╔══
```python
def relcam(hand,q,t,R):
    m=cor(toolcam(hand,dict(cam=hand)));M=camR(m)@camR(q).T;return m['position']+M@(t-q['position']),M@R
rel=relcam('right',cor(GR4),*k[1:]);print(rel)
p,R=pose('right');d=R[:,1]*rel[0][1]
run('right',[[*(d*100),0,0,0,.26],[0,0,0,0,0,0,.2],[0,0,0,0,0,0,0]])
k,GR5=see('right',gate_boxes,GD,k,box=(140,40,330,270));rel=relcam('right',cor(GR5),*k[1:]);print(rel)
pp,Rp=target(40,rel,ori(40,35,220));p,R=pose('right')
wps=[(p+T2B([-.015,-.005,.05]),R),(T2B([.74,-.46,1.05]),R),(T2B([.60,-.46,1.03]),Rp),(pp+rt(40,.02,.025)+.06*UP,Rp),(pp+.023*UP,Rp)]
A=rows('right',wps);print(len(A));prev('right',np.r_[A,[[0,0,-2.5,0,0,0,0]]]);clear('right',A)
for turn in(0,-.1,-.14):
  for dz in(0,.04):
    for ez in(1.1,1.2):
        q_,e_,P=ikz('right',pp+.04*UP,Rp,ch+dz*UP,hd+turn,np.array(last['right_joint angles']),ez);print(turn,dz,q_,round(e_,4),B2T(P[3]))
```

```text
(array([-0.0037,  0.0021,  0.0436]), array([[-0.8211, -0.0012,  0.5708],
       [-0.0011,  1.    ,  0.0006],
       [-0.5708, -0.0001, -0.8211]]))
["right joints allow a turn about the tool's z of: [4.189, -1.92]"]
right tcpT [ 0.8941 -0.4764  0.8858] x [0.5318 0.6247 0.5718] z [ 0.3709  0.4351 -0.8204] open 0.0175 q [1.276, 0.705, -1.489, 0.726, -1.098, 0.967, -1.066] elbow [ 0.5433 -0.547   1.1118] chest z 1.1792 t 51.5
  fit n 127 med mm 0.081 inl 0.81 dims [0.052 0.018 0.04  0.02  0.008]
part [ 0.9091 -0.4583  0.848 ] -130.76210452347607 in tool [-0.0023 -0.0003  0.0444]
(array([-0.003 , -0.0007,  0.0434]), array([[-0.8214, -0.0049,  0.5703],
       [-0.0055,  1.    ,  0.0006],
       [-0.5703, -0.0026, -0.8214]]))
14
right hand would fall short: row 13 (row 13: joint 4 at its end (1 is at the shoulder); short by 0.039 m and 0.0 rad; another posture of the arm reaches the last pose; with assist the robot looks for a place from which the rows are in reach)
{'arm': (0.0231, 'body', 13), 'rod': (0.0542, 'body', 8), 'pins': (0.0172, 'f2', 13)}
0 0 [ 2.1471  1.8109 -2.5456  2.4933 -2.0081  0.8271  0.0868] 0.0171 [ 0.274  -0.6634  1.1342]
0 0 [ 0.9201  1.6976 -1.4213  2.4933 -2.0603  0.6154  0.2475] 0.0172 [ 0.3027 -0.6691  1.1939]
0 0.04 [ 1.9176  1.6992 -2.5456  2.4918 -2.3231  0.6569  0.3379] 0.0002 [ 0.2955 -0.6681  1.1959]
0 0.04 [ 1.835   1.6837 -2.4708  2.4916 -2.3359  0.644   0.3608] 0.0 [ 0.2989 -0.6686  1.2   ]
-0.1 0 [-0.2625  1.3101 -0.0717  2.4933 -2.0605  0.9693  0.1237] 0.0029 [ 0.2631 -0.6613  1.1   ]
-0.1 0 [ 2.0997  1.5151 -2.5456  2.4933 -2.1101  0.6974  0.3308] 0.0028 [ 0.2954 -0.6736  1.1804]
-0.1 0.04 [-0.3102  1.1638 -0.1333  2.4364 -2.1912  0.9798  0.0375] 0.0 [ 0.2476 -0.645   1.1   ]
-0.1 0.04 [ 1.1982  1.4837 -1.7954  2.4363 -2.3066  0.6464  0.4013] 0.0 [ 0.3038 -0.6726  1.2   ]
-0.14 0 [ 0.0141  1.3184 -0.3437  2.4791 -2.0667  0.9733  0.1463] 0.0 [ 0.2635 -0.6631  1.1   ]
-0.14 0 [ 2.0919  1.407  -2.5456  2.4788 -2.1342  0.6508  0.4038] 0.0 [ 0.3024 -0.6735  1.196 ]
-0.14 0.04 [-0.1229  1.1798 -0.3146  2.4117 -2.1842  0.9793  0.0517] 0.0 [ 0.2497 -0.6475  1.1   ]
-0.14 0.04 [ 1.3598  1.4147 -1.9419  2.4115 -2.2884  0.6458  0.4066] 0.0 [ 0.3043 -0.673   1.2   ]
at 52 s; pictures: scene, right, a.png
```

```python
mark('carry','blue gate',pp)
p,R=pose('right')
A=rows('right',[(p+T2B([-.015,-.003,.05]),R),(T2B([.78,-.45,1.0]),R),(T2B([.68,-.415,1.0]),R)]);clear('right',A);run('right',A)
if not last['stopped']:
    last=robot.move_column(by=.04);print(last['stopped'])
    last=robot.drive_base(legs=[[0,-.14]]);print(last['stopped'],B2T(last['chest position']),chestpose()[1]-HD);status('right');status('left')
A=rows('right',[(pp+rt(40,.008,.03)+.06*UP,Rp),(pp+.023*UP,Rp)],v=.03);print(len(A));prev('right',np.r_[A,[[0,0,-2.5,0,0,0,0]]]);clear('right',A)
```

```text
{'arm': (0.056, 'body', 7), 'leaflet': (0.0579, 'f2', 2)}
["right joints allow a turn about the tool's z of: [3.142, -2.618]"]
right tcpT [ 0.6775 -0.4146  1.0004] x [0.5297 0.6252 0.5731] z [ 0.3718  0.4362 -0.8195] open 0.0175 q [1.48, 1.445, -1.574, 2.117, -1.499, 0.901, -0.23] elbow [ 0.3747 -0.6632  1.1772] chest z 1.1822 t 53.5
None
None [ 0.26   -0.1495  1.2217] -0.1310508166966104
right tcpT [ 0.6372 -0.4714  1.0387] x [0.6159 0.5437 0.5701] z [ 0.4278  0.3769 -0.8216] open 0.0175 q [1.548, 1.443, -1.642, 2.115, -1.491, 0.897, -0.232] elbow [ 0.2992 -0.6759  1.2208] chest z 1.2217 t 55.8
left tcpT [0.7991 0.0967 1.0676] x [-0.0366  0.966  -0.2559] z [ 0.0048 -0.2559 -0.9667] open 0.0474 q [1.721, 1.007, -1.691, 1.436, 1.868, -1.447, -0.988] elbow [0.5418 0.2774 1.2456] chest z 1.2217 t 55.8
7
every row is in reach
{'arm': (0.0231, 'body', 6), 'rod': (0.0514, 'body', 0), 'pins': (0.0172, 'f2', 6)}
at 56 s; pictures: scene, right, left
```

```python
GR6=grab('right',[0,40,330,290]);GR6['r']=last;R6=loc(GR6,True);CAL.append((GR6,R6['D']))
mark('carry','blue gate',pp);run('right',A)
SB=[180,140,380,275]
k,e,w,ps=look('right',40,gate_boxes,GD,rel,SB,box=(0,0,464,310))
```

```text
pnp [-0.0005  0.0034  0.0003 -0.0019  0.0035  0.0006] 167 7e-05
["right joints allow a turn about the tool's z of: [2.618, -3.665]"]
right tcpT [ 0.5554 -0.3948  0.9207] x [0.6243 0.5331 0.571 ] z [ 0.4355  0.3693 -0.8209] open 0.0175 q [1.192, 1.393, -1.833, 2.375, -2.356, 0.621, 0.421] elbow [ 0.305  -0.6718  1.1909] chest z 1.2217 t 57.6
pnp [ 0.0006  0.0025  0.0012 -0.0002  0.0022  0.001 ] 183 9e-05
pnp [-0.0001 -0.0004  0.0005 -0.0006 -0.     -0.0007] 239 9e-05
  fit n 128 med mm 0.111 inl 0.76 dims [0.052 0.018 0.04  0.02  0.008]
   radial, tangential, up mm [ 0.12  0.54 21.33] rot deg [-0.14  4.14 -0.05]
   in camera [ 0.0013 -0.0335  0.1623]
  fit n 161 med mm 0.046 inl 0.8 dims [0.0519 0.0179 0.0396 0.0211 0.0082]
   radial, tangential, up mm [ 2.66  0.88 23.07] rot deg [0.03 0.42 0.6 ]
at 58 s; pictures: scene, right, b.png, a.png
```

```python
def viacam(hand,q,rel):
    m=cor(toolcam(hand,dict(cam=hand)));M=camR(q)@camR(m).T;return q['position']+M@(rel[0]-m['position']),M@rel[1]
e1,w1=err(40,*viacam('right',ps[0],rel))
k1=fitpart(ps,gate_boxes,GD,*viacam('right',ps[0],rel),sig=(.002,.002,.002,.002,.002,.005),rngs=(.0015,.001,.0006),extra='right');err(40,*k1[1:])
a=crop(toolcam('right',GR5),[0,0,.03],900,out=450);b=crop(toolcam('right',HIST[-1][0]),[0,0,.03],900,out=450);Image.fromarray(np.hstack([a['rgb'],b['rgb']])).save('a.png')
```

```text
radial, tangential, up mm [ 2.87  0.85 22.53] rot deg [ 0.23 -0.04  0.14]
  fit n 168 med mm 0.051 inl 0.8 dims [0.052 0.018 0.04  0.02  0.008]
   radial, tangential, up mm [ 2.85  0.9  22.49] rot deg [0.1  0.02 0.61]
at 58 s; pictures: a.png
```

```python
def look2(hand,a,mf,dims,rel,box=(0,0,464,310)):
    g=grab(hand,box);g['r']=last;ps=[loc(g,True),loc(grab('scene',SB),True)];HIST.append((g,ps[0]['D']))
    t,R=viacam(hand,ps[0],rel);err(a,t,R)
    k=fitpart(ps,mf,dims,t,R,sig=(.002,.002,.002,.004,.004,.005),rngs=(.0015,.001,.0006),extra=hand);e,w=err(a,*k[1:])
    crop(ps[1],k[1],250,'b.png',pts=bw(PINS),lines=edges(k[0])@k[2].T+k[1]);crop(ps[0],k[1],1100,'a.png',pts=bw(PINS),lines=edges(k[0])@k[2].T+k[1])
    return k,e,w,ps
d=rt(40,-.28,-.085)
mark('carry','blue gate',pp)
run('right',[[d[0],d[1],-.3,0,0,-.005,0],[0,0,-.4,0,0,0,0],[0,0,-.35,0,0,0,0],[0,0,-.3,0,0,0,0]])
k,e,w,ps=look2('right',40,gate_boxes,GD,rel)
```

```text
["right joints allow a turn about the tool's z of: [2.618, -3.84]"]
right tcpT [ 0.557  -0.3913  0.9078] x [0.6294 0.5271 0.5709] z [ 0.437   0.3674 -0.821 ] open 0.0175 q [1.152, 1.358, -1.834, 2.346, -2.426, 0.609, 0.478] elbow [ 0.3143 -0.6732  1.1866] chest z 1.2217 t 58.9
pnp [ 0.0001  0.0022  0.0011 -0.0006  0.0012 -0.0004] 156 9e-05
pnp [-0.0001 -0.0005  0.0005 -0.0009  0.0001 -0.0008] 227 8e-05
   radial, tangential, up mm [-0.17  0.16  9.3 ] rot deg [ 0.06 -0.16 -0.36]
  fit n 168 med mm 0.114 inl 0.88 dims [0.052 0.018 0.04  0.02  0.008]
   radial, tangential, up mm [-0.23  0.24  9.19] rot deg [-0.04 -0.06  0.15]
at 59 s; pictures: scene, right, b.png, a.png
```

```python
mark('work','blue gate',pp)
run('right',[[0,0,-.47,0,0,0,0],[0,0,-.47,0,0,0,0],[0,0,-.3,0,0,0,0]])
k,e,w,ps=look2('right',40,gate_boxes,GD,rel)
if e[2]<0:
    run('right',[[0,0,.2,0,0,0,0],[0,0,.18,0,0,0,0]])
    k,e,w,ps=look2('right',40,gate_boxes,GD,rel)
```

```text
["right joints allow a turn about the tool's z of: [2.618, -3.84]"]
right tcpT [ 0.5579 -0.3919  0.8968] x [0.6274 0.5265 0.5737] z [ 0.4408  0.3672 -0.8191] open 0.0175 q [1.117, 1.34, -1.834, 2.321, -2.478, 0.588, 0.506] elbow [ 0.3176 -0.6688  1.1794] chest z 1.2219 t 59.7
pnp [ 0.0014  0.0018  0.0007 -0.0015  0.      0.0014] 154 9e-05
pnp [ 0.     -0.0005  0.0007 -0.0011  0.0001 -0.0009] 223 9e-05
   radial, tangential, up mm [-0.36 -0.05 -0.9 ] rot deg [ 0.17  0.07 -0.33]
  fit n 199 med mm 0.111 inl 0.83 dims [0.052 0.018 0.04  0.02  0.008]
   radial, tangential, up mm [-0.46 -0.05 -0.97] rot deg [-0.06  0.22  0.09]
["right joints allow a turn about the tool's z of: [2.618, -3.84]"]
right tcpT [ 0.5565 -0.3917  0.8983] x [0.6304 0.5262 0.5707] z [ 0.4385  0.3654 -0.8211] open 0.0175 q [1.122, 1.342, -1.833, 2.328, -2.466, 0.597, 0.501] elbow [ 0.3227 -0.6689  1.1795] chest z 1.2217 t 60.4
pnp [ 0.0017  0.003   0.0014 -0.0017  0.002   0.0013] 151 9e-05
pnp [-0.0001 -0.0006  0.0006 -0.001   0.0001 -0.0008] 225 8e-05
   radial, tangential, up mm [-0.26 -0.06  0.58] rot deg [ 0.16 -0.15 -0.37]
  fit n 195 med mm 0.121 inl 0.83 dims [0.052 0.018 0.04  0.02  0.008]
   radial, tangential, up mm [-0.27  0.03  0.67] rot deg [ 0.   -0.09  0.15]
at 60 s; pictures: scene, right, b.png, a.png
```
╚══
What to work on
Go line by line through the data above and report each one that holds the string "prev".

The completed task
A=rows('right',wps);print(len(A));prev('right',np.r_[A,[[0,0,-2.5,0,0,0,0]]]);clear('right',A)
A=rows('right',[(pp+rt(40,.008,.03)+.06*UP,Rp),(pp+.023*UP,Rp)],v=.03);print(len(A));prev('right',np.r_[A,[[0,0,-2.5,0,0,0,0]]]);clear('right',A)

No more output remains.